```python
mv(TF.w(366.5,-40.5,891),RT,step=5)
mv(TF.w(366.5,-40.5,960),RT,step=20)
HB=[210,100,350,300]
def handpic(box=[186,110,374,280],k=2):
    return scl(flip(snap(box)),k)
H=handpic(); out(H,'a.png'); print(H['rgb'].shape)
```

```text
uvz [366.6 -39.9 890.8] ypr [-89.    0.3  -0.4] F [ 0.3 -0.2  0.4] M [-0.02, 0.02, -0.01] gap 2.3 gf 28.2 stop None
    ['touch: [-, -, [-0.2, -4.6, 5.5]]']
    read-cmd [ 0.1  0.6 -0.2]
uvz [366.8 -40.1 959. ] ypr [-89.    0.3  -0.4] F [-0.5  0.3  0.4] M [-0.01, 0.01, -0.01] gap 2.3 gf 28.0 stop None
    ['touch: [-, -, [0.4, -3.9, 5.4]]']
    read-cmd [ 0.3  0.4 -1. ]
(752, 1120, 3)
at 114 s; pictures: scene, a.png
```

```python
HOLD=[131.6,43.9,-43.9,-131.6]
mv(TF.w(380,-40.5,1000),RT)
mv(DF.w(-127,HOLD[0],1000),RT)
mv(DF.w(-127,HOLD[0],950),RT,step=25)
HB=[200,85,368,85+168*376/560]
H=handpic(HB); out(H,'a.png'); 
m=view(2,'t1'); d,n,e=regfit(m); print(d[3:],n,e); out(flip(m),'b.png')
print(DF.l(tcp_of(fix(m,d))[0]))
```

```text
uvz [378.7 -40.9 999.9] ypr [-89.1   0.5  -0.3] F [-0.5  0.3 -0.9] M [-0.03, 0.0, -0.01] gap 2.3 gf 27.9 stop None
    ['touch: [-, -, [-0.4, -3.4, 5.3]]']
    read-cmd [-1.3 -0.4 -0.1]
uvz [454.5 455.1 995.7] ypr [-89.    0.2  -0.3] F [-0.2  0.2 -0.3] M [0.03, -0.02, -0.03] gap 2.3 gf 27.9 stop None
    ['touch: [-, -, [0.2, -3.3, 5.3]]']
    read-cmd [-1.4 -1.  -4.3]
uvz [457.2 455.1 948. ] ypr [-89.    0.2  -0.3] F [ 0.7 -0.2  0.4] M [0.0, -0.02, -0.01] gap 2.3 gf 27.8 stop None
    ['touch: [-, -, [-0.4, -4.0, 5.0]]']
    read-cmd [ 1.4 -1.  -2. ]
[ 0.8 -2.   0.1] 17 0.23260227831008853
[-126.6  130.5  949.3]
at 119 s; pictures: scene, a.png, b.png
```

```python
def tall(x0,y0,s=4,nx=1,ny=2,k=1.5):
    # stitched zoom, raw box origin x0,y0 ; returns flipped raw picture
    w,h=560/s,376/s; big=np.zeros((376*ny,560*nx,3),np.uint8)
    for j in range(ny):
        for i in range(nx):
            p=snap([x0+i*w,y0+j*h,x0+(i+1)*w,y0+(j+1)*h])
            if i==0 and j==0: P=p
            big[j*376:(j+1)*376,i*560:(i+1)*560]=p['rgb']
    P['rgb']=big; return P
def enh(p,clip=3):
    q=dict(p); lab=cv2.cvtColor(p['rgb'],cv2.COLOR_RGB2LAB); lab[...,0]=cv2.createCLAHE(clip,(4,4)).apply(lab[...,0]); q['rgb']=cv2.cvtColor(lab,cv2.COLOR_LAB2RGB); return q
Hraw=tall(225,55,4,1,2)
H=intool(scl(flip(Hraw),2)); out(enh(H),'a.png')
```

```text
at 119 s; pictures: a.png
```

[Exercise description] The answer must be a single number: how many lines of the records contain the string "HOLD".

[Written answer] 3